Машина покатила дальше. Исхак так и остался стоять на подножке.

– Вот и этот тоже. Огонь-парень! – посмотрел ему вслед Гали-абзы и тронул коня. – Тебе, Газинур, тоже бы на тракториста учиться надо. Тракторист скоро будет основной фигурой в колхозе. Да и на случай войны… Теперь, друг мой, воевать придётся не на тачанках – танки в ход пойдут. А сегодняшний тракторист – завтрашний танкист…

Газинур ничего не ответил. Куда ему в трактористы! Хоть бы плугарем работать.
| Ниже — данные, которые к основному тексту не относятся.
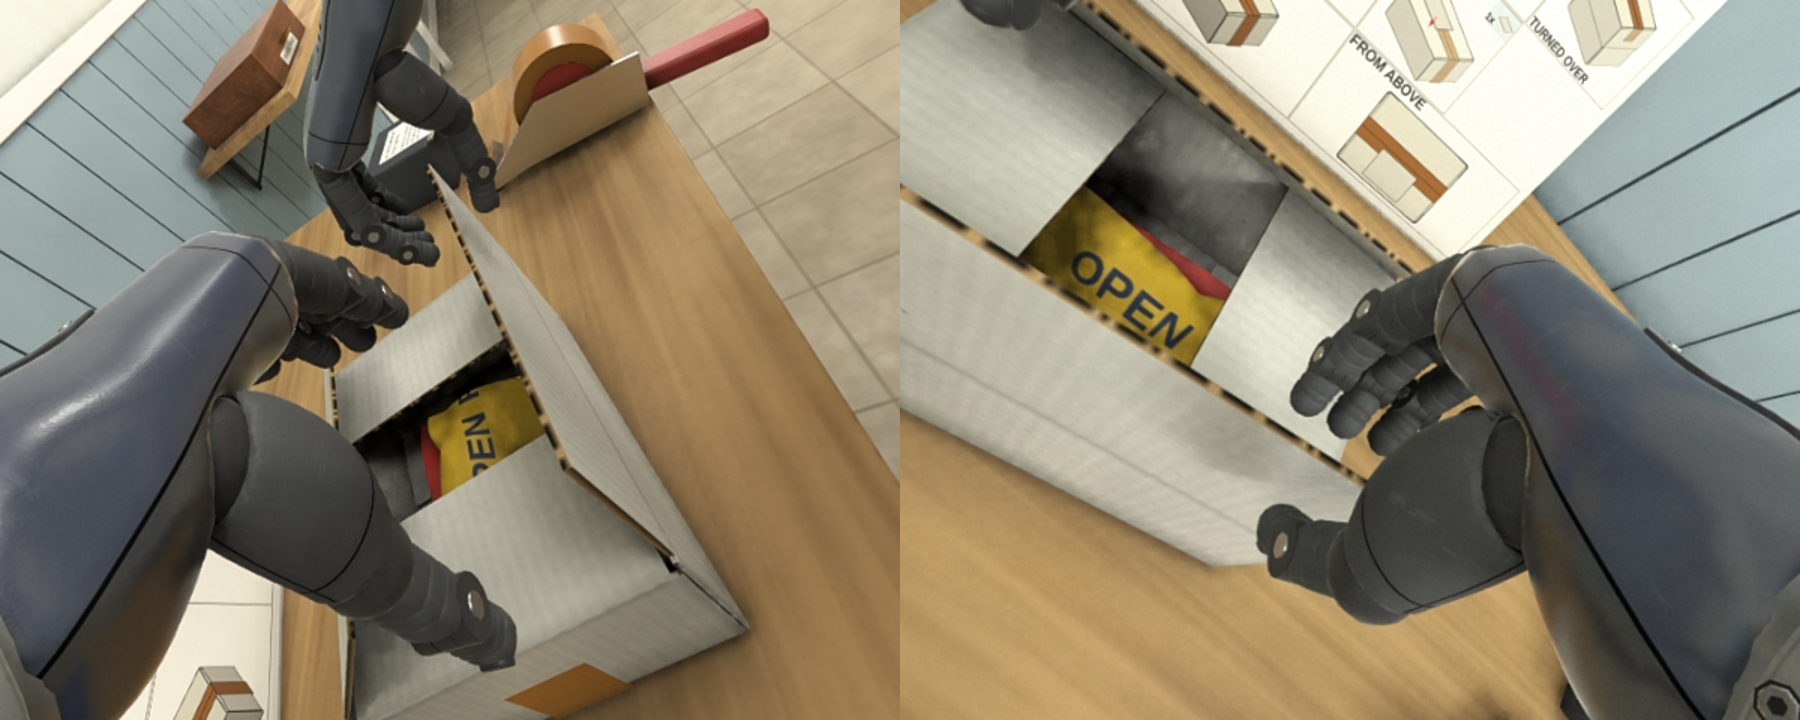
Они въехали в лес, спустились в сухую балку, потом снова поднялись на взгорье. На спаренной сосне у обочины дороги, на самой её вершине, стрекотала полосатая сорока. Из березняка доносилось суетливое щебетанье невидимых глазу птиц.

– Хороши наши леса! – сказал Гали-абзы, вдохнув всей грудью напоенный ароматом воздух.
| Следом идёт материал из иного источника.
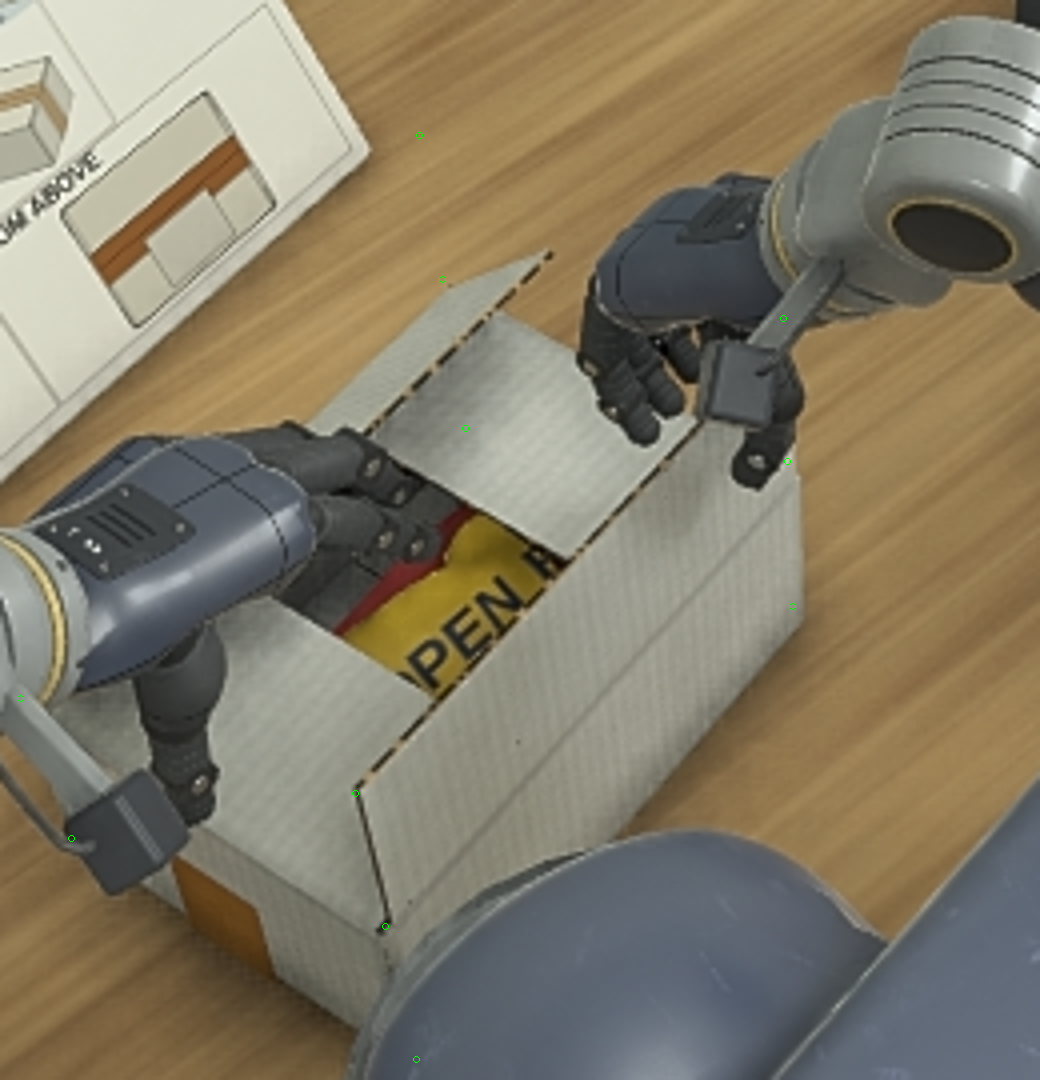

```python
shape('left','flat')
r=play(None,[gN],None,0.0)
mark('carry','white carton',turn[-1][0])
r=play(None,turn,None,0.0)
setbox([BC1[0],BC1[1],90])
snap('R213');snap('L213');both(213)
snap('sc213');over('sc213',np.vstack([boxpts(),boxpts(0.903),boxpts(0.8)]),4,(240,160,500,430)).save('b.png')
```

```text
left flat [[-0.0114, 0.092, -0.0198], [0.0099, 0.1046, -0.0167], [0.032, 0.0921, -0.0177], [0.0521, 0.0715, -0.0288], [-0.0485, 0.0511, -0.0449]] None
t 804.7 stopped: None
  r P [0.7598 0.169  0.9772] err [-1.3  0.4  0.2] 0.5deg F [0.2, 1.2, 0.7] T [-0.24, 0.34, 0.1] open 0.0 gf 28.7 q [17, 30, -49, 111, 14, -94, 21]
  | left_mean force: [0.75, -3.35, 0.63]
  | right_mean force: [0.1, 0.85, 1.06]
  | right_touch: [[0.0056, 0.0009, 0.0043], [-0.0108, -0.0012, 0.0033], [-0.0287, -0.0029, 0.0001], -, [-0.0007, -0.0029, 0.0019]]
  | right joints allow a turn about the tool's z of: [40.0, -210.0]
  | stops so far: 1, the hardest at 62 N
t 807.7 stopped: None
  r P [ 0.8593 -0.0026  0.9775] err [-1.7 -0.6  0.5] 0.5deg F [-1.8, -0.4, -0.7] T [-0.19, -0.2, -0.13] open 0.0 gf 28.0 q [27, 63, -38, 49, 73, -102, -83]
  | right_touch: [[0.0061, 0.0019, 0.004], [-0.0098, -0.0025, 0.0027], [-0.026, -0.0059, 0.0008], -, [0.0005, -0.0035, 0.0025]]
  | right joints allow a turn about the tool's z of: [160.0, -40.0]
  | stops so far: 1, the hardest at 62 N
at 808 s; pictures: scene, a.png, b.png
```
То ли действительно они ехали быстро, то ли уж очень захватили юношу рассказы Гали-абзы, но дорога в Бугульму показалась на этот раз Газинуру очень короткой. И когда только они промахнули колхоз «Алга», когда осталась позади «Красная горка»! Впереди в белёсой мгле уже начали вырисовываться фабричные трубы, громада элеватора, высокие здания Бугульмы, её мельницы.

Гали-абзы принялся рассказывать Газинуру историю старой Бугульмы:

– Знаешь, это один из наиболее высоко расположенных городов европейской части СССР, – сказал он. – Лет двести назад здесь была просто маленькая деревушка, затерянная в степи. Её считали краем света. Сюда ссылали людей, которые посмели подняться против царя, против помещиков… До революции в Бугульме хозяйничали помещики Елачичи и Шкапские, миллионеры Хакимовы. Чуть ли не всё население городка с крестьянами ближних деревень работало на них. А они наживались на винокурнях, мельницах, трактирах, лавках…

На окраине Гали-абзы передал вожжи Газинуру. По дороге сплошным потоком двигались машины, цокали подковами лошади. Пыль стояла такая, что глаз не открыть.

Они въехали в Бугульму со стороны Бавлов. На площади Четырнадцати павших героев Газинур обратил внимание на группу школьников – они стояли возле огороженных решёткой братских могил; в центре огороженного пространства поднимался скромный памятник. Обступив старика-учителя, детвора звонкими голосами наперебой забрасывала его вопросами.

– И с чего эти галчата подняли такой шум? – усмехаясь, сказал Газинур.

Сказал будто в шутку, но внимательный Гали-абзы сразу подметил огонёк интереса, загоревшийся в глазах юноши. Он вынул часы. До начала бюро райкома ещё оставалось время.

«Детям историю этого памятника рассказывает учитель, а кто расскажет её тебе? – подумал он. – Сотни раз проезжал ты по этой дороге туда и обратно, а вдумался ли хоть раз по-настоящему, что за священное место лежит на твоём пути? Наверное, нет».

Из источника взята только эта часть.